The company strives to be among the very best in its profession. Curry is one of the few Midwest real estate management companies to achieve Accredited Management Organization (AMO) status by the Institute of Real Estate Management (IREM) – a standard for excellence in the real estate industry.

In addition, Curry invests in its team’s professional development to advance their skill levels as well as their involvement with an expectation that they will contribute to if not lead its professional associations. Seven members of the staff have served as president of IREM’s national or Kansas City chapter, starting with Charles F. Curry and ending, most recently with Matt Pepper whose term completed in 2022.

Curry staff overflow with professional designations, certifications and licenses though absent a heart for service rooted in core values, they would mean little.

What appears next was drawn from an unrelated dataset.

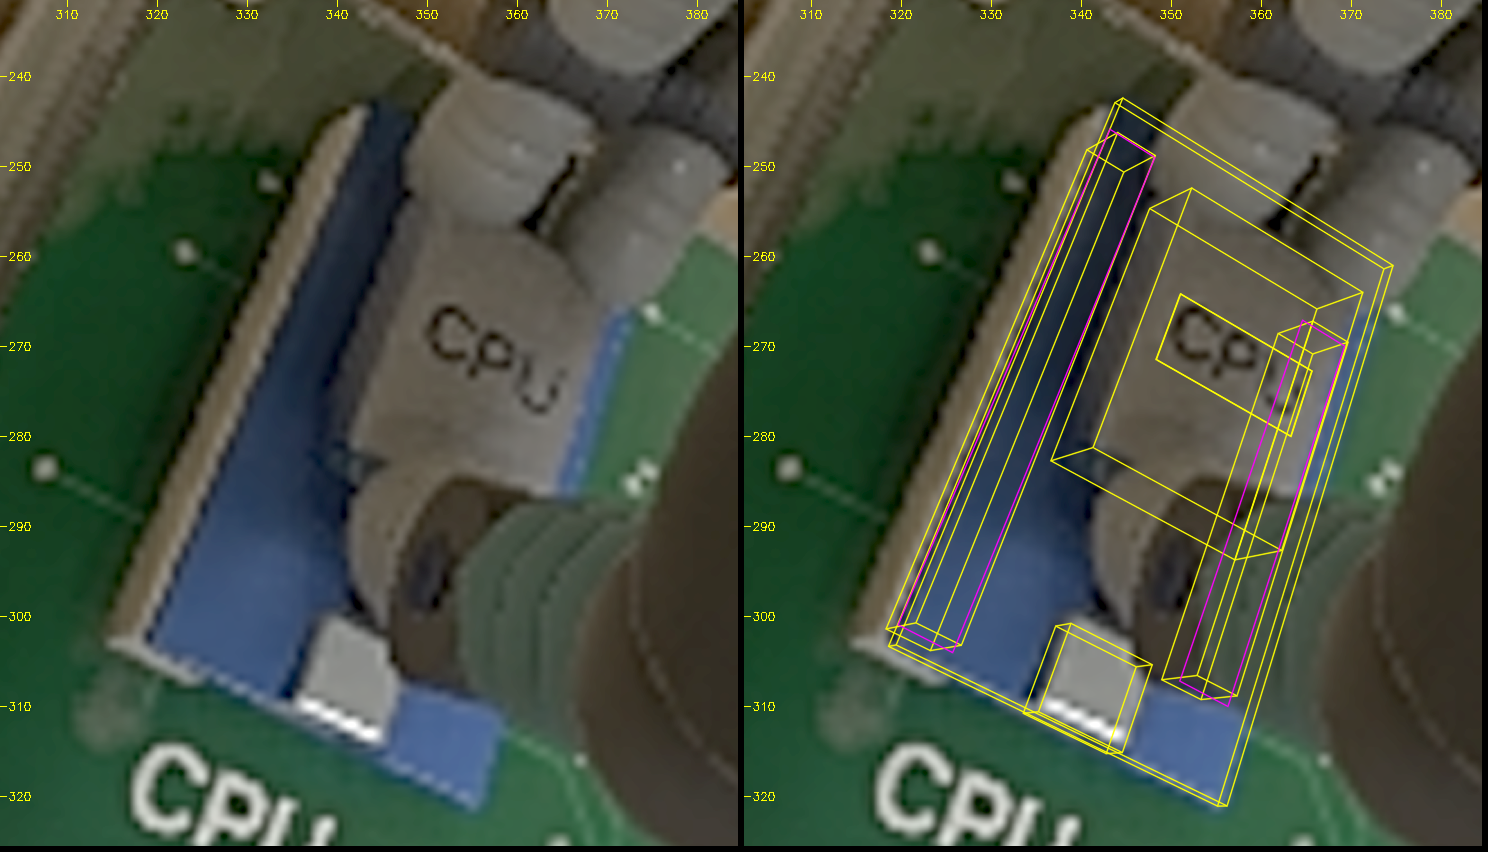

Curry’s core values – commitment to its employees, customers and communities, to creating value and maintaining the highest standards, to sustainability, quality of life and the future – are the underpinning of the company culture and the basis for all policies, actions and business practices.

In running the business, wide berth is given to service, the initiative to take care of something or someone, to do what it takes and take care in the doing. These stories of service initiative are heard in passing. It’s not part of the business plan included in the quarterly updates. The story fragment is heard, someone telling another, “I thought I could help, so I did.”

Curry thinks it can help, so it does. Turns out that is a valuable contribution to any business plan.